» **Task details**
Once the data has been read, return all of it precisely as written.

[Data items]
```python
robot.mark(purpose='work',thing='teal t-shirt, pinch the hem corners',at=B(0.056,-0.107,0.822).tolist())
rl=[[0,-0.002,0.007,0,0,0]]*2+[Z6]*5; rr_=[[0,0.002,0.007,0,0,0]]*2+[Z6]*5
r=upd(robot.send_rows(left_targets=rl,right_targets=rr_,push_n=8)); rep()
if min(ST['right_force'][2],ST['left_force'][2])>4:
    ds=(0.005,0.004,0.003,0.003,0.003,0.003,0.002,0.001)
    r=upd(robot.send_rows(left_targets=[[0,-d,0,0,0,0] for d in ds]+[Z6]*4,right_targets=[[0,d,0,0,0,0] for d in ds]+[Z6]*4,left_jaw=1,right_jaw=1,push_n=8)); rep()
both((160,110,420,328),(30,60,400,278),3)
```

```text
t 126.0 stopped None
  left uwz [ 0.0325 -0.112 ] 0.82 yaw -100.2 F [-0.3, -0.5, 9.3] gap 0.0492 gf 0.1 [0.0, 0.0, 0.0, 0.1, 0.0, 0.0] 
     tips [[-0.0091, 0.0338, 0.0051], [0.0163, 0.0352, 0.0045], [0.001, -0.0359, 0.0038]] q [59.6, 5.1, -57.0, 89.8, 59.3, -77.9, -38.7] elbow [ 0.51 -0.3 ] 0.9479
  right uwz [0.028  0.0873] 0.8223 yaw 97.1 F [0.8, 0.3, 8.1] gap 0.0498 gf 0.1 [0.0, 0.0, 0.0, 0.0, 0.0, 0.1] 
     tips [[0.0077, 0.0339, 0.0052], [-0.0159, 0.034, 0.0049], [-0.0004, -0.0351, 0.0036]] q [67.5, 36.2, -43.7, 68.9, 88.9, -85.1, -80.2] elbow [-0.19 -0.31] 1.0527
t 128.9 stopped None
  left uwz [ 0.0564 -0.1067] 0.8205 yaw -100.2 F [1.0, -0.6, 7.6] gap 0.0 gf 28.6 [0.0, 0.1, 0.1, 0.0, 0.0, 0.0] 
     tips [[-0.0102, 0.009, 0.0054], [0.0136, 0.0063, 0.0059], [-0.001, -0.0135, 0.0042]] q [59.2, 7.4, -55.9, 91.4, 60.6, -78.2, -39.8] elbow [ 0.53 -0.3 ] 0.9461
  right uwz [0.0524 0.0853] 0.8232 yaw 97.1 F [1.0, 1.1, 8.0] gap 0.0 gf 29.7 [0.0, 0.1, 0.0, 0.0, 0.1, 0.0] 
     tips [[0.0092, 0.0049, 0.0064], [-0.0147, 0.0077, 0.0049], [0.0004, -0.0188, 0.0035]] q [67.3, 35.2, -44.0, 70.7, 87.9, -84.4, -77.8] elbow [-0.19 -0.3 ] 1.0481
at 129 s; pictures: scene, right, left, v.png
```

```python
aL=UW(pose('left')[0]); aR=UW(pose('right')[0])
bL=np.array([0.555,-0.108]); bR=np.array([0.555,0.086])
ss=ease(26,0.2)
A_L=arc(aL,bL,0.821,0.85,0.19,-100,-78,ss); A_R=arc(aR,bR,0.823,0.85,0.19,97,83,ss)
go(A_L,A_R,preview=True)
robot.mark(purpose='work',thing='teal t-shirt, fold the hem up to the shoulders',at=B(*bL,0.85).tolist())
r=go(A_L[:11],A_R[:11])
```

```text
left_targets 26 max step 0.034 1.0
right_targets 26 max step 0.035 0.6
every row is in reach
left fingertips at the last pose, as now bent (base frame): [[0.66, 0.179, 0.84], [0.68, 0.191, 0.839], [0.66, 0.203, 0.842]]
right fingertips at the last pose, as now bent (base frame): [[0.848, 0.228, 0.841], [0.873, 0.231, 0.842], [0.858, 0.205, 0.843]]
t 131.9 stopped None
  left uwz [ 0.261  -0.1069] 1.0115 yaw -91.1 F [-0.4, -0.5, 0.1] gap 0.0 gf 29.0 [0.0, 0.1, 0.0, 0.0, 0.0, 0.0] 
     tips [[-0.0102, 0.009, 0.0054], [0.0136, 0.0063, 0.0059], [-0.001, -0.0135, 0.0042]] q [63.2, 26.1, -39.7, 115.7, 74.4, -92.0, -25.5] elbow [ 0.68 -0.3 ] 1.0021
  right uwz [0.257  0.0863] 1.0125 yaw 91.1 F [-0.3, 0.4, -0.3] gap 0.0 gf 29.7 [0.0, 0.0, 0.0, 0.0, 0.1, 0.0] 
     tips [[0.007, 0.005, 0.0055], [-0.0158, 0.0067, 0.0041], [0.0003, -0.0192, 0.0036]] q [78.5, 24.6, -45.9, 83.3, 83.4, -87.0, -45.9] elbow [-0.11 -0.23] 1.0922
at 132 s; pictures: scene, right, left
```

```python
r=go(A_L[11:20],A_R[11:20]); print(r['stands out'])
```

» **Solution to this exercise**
```python
robot.mark(purpose='work',thing='teal t-shirt, pinch the hem corners',at=B(0.056,-0.107,0.822).tolist())
rl=[[0,-0.002,0.007,0,0,0]]*2+[Z6]*5; rr_=[[0,0.002,0.007,0,0,0]]*2+[Z6]*5
r=upd(robot.send_rows(left_targets=rl,right_targets=rr_,push_n=8)); rep()
if min(ST['right_force'][2],ST['left_force'][2])>4:
    ds=(0.005,0.004,0.003,0.003,0.003,0.003,0.002,0.001)
    r=upd(robot.send_rows(left_targets=[[0,-d,0,0,0,0] for d in ds]+[Z6]*4,right_targets=[[0,d,0,0,0,0] for d in ds]+[Z6]*4,left_jaw=1,right_jaw=1,push_n=8)); rep()
both((160,110,420,328),(30,60,400,278),3)
```

```text
t 126.0 stopped None
  left uwz [ 0.0325 -0.112 ] 0.82 yaw -100.2 F [-0.3, -0.5, 9.3] gap 0.0492 gf 0.1 [0.0, 0.0, 0.0, 0.1, 0.0, 0.0] 
     tips [[-0.0091, 0.0338, 0.0051], [0.0163, 0.0352, 0.0045], [0.001, -0.0359, 0.0038]] q [59.6, 5.1, -57.0, 89.8, 59.3, -77.9, -38.7] elbow [ 0.51 -0.3 ] 0.9479
  right uwz [0.028  0.0873] 0.8223 yaw 97.1 F [0.8, 0.3, 8.1] gap 0.0498 gf 0.1 [0.0, 0.0, 0.0, 0.0, 0.0, 0.1] 
     tips [[0.0077, 0.0339, 0.0052], [-0.0159, 0.034, 0.0049], [-0.0004, -0.0351, 0.0036]] q [67.5, 36.2, -43.7, 68.9, 88.9, -85.1, -80.2] elbow [-0.19 -0.31] 1.0527
t 128.9 stopped None
  left uwz [ 0.0564 -0.1067] 0.8205 yaw -100.2 F [1.0, -0.6, 7.6] gap 0.0 gf 28.6 [0.0, 0.1, 0.1, 0.0, 0.0, 0.0] 
     tips [[-0.0102, 0.009, 0.0054], [0.0136, 0.0063, 0.0059], [-0.001, -0.0135, 0.0042]] q [59.2, 7.4, -55.9, 91.4, 60.6, -78.2, -39.8] elbow [ 0.53 -0.3 ] 0.9461
  right uwz [0.0524 0.0853] 0.8232 yaw 97.1 F [1.0, 1.1, 8.0] gap 0.0 gf 29.7 [0.0, 0.1, 0.0, 0.0, 0.1, 0.0] 
     tips [[0.0092, 0.0049, 0.0064], [-0.0147, 0.0077, 0.0049], [0.0004, -0.0188, 0.0035]] q [67.3, 35.2, -44.0, 70.7, 87.9, -84.4, -77.8] elbow [-0.19 -0.3 ] 1.0481
at 129 s; pictures: scene, right, left, v.png
```

```python
aL=UW(pose('left')[0]); aR=UW(pose('right')[0])
bL=np.array([0.555,-0.108]); bR=np.array([0.555,0.086])
ss=ease(26,0.2)
A_L=arc(aL,bL,0.821,0.85,0.19,-100,-78,ss); A_R=arc(aR,bR,0.823,0.85,0.19,97,83,ss)
go(A_L,A_R,preview=True)
robot.mark(purpose='work',thing='teal t-shirt, fold the hem up to the shoulders',at=B(*bL,0.85).tolist())
r=go(A_L[:11],A_R[:11])
```

```text
left_targets 26 max step 0.034 1.0
right_targets 26 max step 0.035 0.6
every row is in reach
left fingertips at the last pose, as now bent (base frame): [[0.66, 0.179, 0.84], [0.68, 0.191, 0.839], [0.66, 0.203, 0.842]]
right fingertips at the last pose, as now bent (base frame): [[0.848, 0.228, 0.841], [0.873, 0.231, 0.842], [0.858, 0.205, 0.843]]
t 131.9 stopped None
  left uwz [ 0.261  -0.1069] 1.0115 yaw -91.1 F [-0.4, -0.5, 0.1] gap 0.0 gf 29.0 [0.0, 0.1, 0.0, 0.0, 0.0, 0.0] 
     tips [[-0.0102, 0.009, 0.0054], [0.0136, 0.0063, 0.0059], [-0.001, -0.0135, 0.0042]] q [63.2, 26.1, -39.7, 115.7, 74.4, -92.0, -25.5] elbow [ 0.68 -0.3 ] 1.0021
  right uwz [0.257  0.0863] 1.0125 yaw 91.1 F [-0.3, 0.4, -0.3] gap 0.0 gf 29.7 [0.0, 0.0, 0.0, 0.0, 0.1, 0.0] 
     tips [[0.007, 0.005, 0.0055], [-0.0158, 0.0067, 0.0041], [0.0003, -0.0192, 0.0036]] q [78.5, 24.6, -45.9, 83.3, 83.4, -87.0, -45.9] elbow [-0.11 -0.23] 1.0922
at 132 s; pictures: scene, right, left
```

```python
r=go(A_L[11:20],A_R[11:20]); print(r['stands out'])
```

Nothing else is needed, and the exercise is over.